Massa Desak Percepatan Reformasi Polri, Wakapolda Kalteng Terangkan 3 Hal

Ayuningtias Puji Lestari - detikKalimantan
Senin, 02 Mar 2026 21:30 WIB
Aliansi Reformasi Polri (AROMI). Massa lalu audiensi bersama jajaran DPRD Kalteng dan aparat kepolisian.
Aliansi Reformasi Polri (AROMI) audiensi bersama jajaran DPRD Kalteng dan aparat kepolisian/Foto: Ayuningtias Puji Lestari/detikKalimantan
Palangka Raya -

Polda Kalteng menanggapi desakan massa yang meminta DPRD Kalteng segera merealisasikan 8 poin percepatan reformasi Polri yang sudah disahkan DPR RI. Desakan tersebut datang dari massa yang tergabung dalam Aliansi Reformasi Polri (AROMI) di aula DPRD Kalteng pada Senin (2/3/2026).

Massa mempersoalkan sikap represif yang dilakukan anggota kepolisian pada rakyat sipil. Itu setelah meninggalnya pelajar MTS di Tual, Maluku bulan lalu, hingga Gijik pemuda asal Kalteng yang tewas ditembak polisi pada 2023.

Wakapolda Kalteng Yosi Muhamartha menerangkan terdapat tiga hal yang perlu diperhatikan dalam reformasi Polri.
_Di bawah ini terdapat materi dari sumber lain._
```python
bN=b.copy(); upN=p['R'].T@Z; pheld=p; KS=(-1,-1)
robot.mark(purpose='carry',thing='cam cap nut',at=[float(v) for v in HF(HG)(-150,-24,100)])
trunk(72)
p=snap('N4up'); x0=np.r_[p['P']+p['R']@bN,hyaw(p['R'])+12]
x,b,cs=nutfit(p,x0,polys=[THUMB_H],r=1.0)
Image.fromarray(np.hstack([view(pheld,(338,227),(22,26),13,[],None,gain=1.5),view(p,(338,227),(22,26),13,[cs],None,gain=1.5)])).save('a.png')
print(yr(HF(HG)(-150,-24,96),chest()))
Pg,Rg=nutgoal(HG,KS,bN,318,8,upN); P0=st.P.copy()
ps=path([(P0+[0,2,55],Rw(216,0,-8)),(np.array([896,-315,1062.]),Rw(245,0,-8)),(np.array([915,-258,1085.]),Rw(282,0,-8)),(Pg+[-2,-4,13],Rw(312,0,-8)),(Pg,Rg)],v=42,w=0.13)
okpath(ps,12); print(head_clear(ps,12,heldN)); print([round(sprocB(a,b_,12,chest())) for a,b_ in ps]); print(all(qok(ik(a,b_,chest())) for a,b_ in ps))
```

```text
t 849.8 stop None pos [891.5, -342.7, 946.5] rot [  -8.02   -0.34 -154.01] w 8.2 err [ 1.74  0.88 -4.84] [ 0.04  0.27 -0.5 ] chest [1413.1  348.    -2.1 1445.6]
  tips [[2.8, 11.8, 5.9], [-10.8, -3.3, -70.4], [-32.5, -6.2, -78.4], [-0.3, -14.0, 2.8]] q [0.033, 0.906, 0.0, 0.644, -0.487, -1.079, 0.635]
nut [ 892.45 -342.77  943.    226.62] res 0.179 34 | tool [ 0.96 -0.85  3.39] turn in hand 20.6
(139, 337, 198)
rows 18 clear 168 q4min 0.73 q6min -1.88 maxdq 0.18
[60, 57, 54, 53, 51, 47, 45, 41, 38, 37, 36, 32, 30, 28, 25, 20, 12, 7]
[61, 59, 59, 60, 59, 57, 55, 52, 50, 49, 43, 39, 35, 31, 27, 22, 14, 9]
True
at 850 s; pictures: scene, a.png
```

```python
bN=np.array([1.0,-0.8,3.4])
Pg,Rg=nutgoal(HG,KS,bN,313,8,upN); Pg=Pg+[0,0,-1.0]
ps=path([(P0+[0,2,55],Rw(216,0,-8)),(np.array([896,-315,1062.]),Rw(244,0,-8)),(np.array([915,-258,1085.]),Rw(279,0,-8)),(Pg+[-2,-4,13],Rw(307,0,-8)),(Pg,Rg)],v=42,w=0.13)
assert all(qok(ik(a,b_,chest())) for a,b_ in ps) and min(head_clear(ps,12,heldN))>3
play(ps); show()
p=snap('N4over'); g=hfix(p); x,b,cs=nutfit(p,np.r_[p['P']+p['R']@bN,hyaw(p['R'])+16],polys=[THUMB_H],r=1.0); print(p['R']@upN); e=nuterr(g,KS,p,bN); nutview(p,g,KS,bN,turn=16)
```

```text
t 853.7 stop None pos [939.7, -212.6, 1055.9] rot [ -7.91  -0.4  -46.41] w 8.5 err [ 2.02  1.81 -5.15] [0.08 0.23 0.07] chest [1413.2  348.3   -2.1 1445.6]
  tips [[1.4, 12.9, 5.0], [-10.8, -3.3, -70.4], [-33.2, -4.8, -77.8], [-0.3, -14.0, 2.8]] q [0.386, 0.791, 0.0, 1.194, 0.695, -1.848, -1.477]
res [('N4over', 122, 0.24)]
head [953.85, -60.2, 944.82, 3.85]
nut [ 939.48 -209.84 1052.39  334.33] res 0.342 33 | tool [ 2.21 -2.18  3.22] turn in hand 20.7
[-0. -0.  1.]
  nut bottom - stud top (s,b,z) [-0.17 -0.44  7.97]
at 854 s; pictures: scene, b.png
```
Di antaranya yakni reformasi instrumental, struktural, dan kultural.

ADVERTISEMENT

SCROLL TO CONTINUE WITH CONTENT

Dalam hal reformasi kultural, Yosi menyayangkan adanya tindakan-tindakan pelanggaran hukum yang dilakukan oleh oknum aparat kepolisian. Menurutnya, persoalan ini menjadi PR yang terus diperhatikan.

"Yang masih berlangsung ini berkaitan dengan reformasi kultural karena berkaitan dengan perilaku-perilaku yang ada di anggota Polri itu bagaimana bisa menjadi polisi yang baik, penegak hukum, pengayom dan pelindung masyarakat. Tentu kita sayangkan adanya oknum-oknum yang melakukan pelanggaran," ujarnya saat audiensi di DPRD Kalteng, Senin sore (2/3/2026).

Yosi menegaskan pihaknya tetap berupaya menangani persoalan kultural tersebut. Salah satunya dengan meningkatkan pengawasan baik secara internal maupun eksternal.

"Kita berupaya meningkatkan fungsi pengawasan, selain pengawasan internal seperti inspektorat pengawasan daerah, juga Propam, kita juga berkoordinasi dengan pihak eksternal seperti Kompolnas, Komnas HAM, termasuk juga tadi kelompok-kelompok mahasiswa dan masyarakat," ungkapnya.

Terkait reformasi struktural, Yosi menegaskan posisi Polri tetap berada di bawah Presiden. Sementara itu, reformasi secara instrumental, keberadaan Polri sudah ditetapkan berdasarkan instrumen hukum di Indonesia (KUHAP).

"Dalam hal reformasi struktural ini kita menginginkan tetap berada di bawah Presiden," ujar Yosi.

Sementara itu, Wakil III DPRD Kalteng, Junaidi meminta kepada massa aksi agar persoalan masyarakat di Kalteng dan nasional diperjuangkan bersama-sama. Pihaknya terbuka terhadap setiap aspirasi yang dilayangkan dari masyarakat.

"Yang kalian lakukan ini masih kurang dibandingkan perjuangan kami saat tahun 98. Maksud saya jangan sampai semangat kalian turun. Kedepannya kita bisa terus berdiskusi, jangan berhenti pada aksi saja," ujar Junaidi.

Junaidi menegaskan pihaknya akan menyampaikan tuntutan massa pada 5 Maret mendatang. "Tanggal 4 nanti kita berangkat ke Jakarta. Tanggal 5 kita sampaikan tuntutannya," pungkas Junaidi.